Plus de 10.000 personnes, en majorité des Egyptiens, ont fui samedi 26 février 2011 la Libye vers la Tunisie par le principal point de passage frontalier de Ras Jedir, a indiqué le Croissant-Rouge local qui parle d’une «crise humanitaire» et appelle à l’aide. «Plus de 10.000 personnes sont passées hier par Ras Jedir», a déclaré dimanche Mongi Slim le président du comité régional du Croissant-Rouge de Ben Guerdane à l’AFP.
Au total, plus de 40.000 personnes ont franchi ce poste-frontière en une semaine, dont plus de 15.000 Egyptiens. Le flux se poursuivait dimanche.
«C’est la crise humanitaire, les capacités d’accueil sont dépassées, les gens dorment dehors, je lance un appel pressant pour que tout le monde aide à résoudre ce problème. Le monde entier doit se mobiliser pour aider l’Egypte à rapatrier ses ressortissants», a ajouté M. Slim.
Ce chiffre est confirmé par la Protection civile qui annonce plus de 38.000 personnes, essentiellement des Tunisiens et des Egyptiens. Ainsi, le colonel Malek Mihoub de la protection civile tunisienne à Ras Jedir a indiqué, à cette même source, que depuis le début «18.000 Tunisiens, 15.000 Egyptiens, 2.500 Libyens, 2.500 Chinois, les autres étant d’autres nationalités» ont franchi la frontière.
Avec cet afflux important de réfugiés, on doit noter l’existence de plusieurs problèmes de logistique, malgré les efforts des différents intervenants.
En effet, selon la TAP, un camp de réfugiés relevant de l’armée nationale a été installé à sept kilomètres de la zone frontalière de Ras Jédir, en direction de la ville de Ben Guerdane et qui accueille tous les arrivants, réfugiés et se charge de contacter leurs ambassades en Tunisie pour organiser leur retour aux pays d’origine. Ainsi, des tentes d’une capacité d’accueil de 10 à 20 personnes chacune abritent les réfugiés qui reçoivent de la nourriture et de l’eau. D’autres tentes sont réservées aux familles.
Cependant, la capacité d’accueil du camp n’est que de 800 personnes.

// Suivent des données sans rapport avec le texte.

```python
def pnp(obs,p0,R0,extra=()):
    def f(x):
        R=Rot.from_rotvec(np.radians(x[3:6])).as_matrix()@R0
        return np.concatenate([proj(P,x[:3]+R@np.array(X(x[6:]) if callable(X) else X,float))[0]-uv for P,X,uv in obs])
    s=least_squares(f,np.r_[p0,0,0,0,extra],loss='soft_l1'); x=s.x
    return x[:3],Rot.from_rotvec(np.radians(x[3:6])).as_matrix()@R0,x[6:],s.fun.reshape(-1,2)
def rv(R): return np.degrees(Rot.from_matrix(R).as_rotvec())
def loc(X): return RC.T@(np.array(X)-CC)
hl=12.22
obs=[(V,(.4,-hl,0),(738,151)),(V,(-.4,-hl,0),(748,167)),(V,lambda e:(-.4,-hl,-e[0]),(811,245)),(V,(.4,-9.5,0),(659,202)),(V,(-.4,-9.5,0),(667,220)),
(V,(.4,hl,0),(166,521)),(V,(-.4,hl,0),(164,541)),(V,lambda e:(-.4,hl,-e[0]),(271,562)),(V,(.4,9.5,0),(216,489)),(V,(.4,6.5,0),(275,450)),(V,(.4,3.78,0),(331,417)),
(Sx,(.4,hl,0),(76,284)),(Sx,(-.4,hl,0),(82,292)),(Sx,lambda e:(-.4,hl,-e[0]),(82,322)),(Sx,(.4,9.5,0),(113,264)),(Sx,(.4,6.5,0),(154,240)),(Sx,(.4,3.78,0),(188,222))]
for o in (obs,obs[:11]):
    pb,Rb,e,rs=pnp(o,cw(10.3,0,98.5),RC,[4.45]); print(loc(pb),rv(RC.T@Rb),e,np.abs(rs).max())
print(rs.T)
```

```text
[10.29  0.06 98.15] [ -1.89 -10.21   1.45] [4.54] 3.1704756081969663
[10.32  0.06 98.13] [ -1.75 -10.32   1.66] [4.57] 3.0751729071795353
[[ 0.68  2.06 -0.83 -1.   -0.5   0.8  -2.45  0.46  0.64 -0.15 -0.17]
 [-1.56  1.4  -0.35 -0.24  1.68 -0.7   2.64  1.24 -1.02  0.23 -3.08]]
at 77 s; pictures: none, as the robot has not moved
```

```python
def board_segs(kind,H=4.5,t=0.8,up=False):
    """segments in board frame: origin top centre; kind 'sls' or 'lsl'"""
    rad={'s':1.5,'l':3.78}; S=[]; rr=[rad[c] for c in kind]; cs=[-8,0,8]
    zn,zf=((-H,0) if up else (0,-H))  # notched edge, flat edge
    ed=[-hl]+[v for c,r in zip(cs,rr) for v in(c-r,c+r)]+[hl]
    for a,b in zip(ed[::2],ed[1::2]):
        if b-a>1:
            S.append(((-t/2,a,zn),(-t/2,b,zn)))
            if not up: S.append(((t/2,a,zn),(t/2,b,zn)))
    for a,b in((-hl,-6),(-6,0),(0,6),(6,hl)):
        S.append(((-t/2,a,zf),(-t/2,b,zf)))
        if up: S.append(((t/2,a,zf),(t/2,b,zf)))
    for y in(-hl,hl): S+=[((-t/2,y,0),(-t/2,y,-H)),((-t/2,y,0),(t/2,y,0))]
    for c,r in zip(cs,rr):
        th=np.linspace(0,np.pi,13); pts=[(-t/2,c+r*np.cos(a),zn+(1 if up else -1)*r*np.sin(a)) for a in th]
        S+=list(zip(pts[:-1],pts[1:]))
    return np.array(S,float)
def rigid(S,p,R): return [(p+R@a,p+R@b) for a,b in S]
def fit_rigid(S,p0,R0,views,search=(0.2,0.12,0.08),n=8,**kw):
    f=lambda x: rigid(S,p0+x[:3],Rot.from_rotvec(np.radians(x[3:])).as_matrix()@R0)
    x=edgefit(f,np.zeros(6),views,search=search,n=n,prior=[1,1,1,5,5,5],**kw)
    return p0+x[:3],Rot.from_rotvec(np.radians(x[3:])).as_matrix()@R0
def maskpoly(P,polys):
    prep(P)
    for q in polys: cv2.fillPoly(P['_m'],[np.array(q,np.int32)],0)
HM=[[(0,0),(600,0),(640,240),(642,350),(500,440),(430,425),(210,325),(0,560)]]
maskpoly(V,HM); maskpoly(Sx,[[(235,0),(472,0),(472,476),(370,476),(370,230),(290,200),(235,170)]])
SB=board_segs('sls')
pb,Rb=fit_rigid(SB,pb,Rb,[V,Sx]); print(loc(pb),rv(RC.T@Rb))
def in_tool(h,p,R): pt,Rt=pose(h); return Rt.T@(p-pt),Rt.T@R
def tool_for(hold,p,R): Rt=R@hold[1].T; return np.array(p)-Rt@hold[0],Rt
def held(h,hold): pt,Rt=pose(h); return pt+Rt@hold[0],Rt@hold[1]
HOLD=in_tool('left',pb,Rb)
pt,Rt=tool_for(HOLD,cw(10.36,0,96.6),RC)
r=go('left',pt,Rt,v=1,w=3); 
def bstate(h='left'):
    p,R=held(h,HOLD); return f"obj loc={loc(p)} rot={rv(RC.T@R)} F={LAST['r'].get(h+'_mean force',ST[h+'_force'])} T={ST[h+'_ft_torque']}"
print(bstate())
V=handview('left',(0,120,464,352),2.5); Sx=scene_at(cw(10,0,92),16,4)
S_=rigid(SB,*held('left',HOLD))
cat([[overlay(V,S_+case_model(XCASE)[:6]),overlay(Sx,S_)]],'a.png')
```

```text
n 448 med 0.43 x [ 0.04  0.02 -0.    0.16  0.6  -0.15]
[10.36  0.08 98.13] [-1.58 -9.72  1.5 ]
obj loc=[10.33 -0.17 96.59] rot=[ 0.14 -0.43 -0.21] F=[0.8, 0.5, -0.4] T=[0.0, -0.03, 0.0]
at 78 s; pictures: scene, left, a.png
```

Il est à noter que les différentes composantes de la société civile s’emploient, pour leur part, à aménager des lieux d’hébergement.
En outre, des prestations de soins sont fournies aux réfugiés dans l’hôpital militaire installé sur place et dans les tentes médicales où des médecins effectuent les consultations et les secours nécessaires. L’équipe médicale a effectué, vendredi 25 février, 150 interventions (cas d’hypoglycémie, de surmenage et de contusions) ainsi que deux actes chirurgicaux pour des cas d’infection cutanée.
Le camp a enregistré, depuis son installation, l’arrivée de 10.350 personnes dont la plupart sont des Egyptiens. Parmi les réfugiés figurent, aussi, des Indiens, des Maliens et des Chinois.
Notons que ce camp accueille un grand nombre de volontaires parmi les citoyens et les composantes de la société civile, venus soutenir les efforts déployés et faire don de médicaments et autres produits d’hygiène pour nourrissons.